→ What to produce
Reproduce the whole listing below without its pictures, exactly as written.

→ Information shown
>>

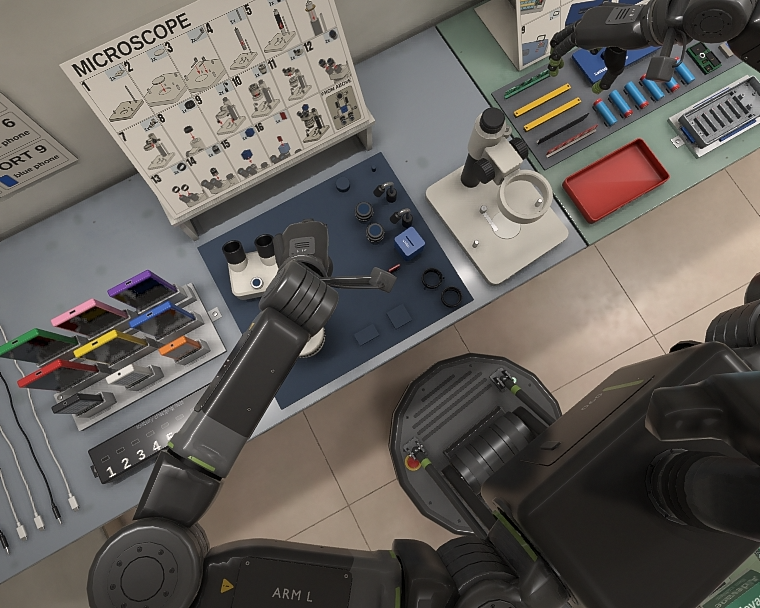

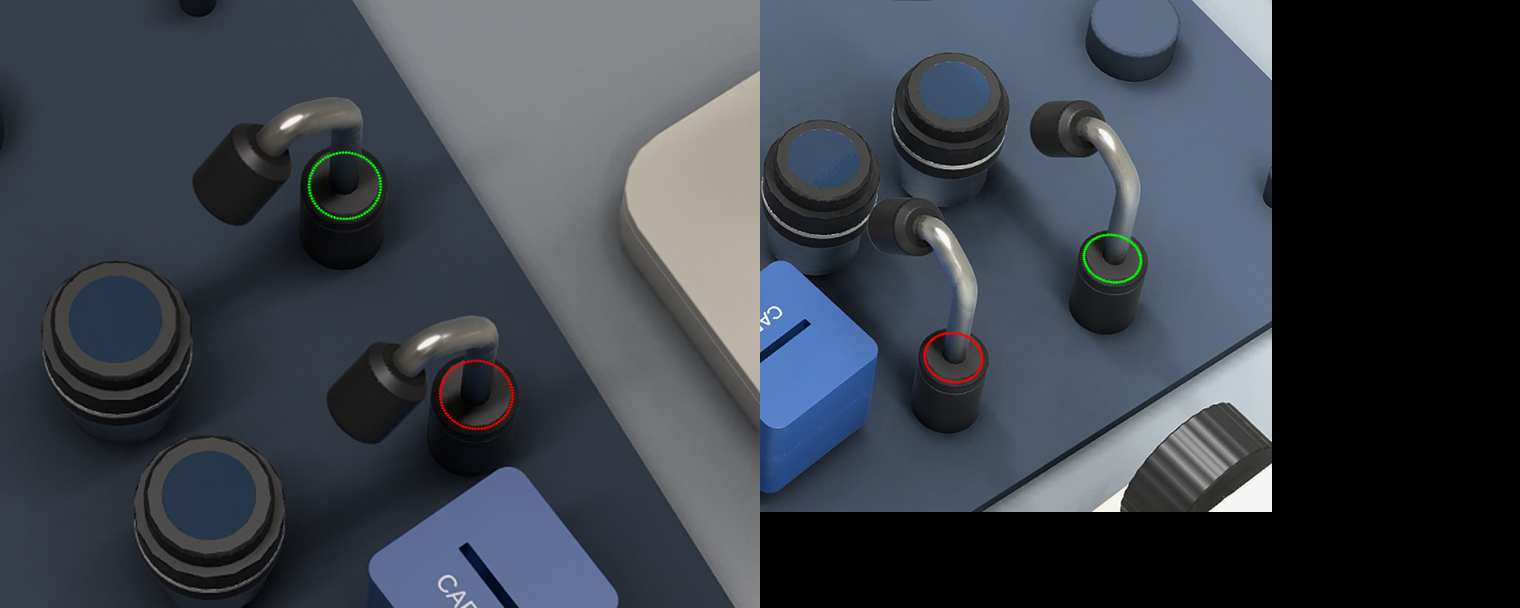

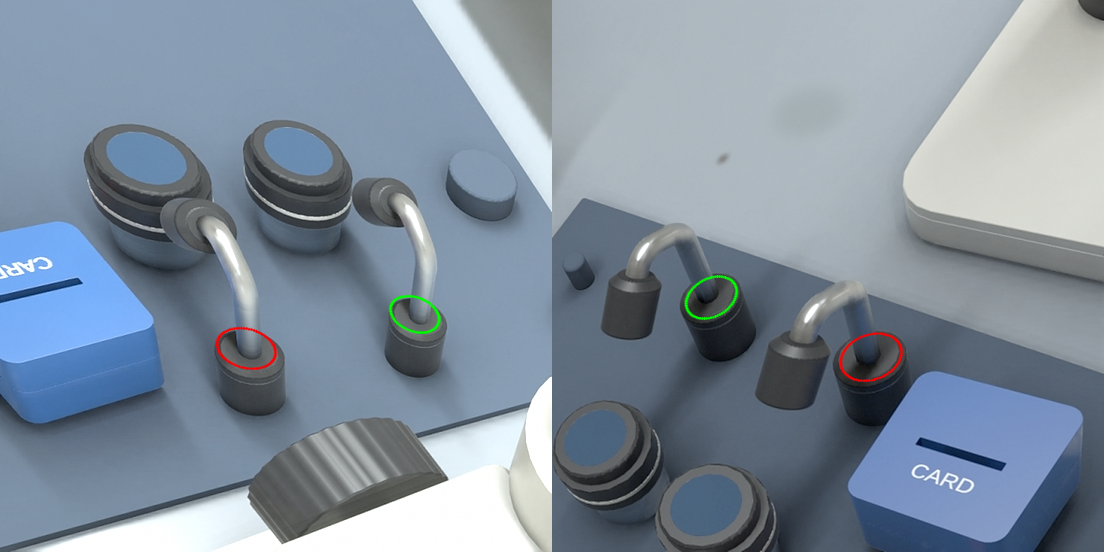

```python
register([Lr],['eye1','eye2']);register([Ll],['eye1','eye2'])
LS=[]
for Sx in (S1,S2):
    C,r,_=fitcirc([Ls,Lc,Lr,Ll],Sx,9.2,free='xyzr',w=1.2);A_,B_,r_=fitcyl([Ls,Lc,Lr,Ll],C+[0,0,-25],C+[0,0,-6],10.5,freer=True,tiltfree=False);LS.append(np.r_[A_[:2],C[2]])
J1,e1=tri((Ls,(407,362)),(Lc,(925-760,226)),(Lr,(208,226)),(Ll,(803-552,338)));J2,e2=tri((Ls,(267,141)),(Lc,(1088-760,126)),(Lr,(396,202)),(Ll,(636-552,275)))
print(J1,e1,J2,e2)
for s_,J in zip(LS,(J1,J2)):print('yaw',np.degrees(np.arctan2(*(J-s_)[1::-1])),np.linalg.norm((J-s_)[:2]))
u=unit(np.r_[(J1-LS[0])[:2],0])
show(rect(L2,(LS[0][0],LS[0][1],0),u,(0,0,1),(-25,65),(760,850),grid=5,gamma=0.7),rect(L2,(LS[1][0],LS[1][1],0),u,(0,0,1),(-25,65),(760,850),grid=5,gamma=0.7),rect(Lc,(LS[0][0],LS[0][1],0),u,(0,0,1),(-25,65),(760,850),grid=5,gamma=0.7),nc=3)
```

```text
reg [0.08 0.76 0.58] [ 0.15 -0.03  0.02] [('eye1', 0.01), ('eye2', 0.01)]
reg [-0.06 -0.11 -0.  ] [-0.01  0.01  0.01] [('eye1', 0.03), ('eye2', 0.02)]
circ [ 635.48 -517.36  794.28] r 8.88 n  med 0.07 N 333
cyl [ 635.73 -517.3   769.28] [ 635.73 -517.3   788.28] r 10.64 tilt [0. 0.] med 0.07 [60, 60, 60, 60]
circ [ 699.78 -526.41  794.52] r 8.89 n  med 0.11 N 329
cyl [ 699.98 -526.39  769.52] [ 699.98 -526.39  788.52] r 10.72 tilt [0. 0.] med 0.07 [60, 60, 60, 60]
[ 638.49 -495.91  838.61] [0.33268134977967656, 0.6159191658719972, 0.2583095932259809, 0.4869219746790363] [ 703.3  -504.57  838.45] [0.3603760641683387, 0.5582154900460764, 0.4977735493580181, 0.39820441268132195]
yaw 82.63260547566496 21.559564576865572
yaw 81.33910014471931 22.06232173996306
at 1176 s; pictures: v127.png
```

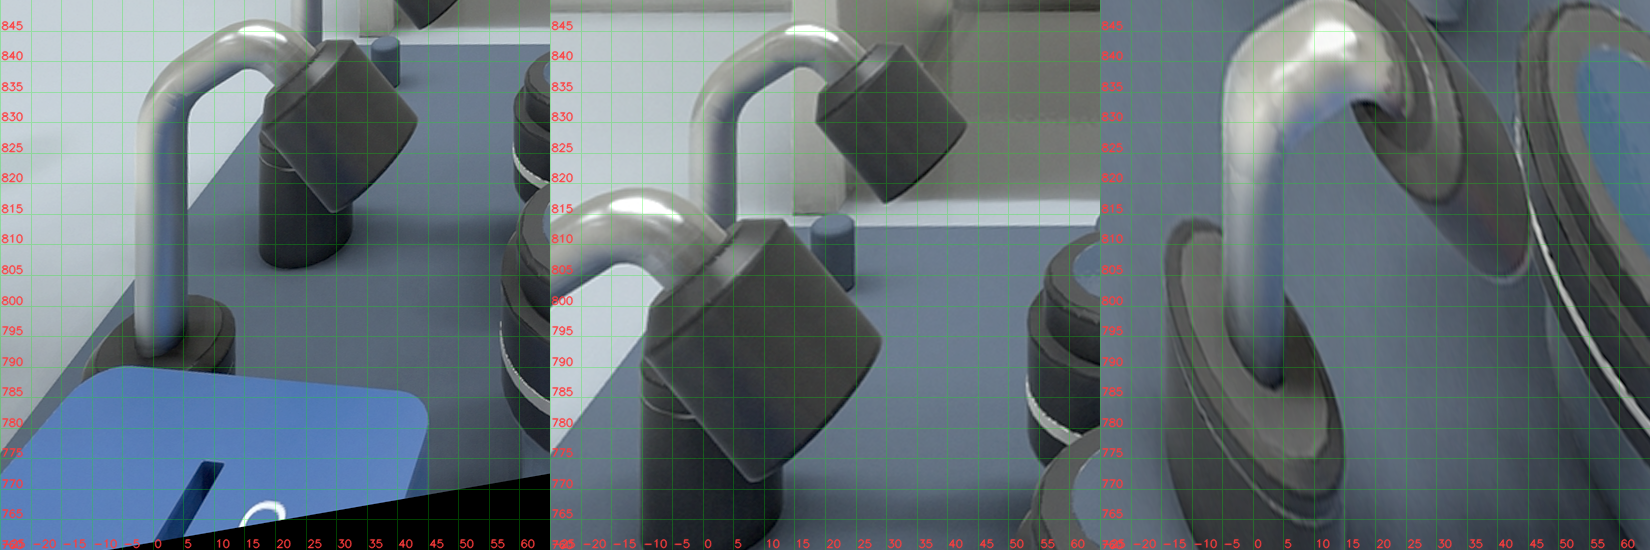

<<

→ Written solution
```python
register([Lr],['eye1','eye2']);register([Ll],['eye1','eye2'])
LS=[]
for Sx in (S1,S2):
    C,r,_=fitcirc([Ls,Lc,Lr,Ll],Sx,9.2,free='xyzr',w=1.2);A_,B_,r_=fitcyl([Ls,Lc,Lr,Ll],C+[0,0,-25],C+[0,0,-6],10.5,freer=True,tiltfree=False);LS.append(np.r_[A_[:2],C[2]])
J1,e1=tri((Ls,(407,362)),(Lc,(925-760,226)),(Lr,(208,226)),(Ll,(803-552,338)));J2,e2=tri((Ls,(267,141)),(Lc,(1088-760,126)),(Lr,(396,202)),(Ll,(636-552,275)))
print(J1,e1,J2,e2)
for s_,J in zip(LS,(J1,J2)):print('yaw',np.degrees(np.arctan2(*(J-s_)[1::-1])),np.linalg.norm((J-s_)[:2]))
u=unit(np.r_[(J1-LS[0])[:2],0])
show(rect(L2,(LS[0][0],LS[0][1],0),u,(0,0,1),(-25,65),(760,850),grid=5,gamma=0.7),rect(L2,(LS[1][0],LS[1][1],0),u,(0,0,1),(-25,65),(760,850),grid=5,gamma=0.7),rect(Lc,(LS[0][0],LS[0][1],0),u,(0,0,1),(-25,65),(760,850),grid=5,gamma=0.7),nc=3)
```

```text
reg [0.08 0.76 0.58] [ 0.15 -0.03  0.02] [('eye1', 0.01), ('eye2', 0.01)]
reg [-0.06 -0.11 -0.  ] [-0.01  0.01  0.01] [('eye1', 0.03), ('eye2', 0.02)]
circ [ 635.48 -517.36  794.28] r 8.88 n  med 0.07 N 333
cyl [ 635.73 -517.3   769.28] [ 635.73 -517.3   788.28] r 10.64 tilt [0. 0.] med 0.07 [60, 60, 60, 60]
circ [ 699.78 -526.41  794.52] r 8.89 n  med 0.11 N 329
cyl [ 699.98 -526.39  769.52] [ 699.98 -526.39  788.52] r 10.72 tilt [0. 0.] med 0.07 [60, 60, 60, 60]
[ 638.49 -495.91  838.61] [0.33268134977967656, 0.6159191658719972, 0.2583095932259809, 0.4869219746790363] [ 703.3  -504.57  838.45] [0.3603760641683387, 0.5582154900460764, 0.4977735493580181, 0.39820441268132195]
yaw 82.63260547566496 21.559564576865572
yaw 81.33910014471931 22.06232173996306
at 1176 s; pictures: v127.png
```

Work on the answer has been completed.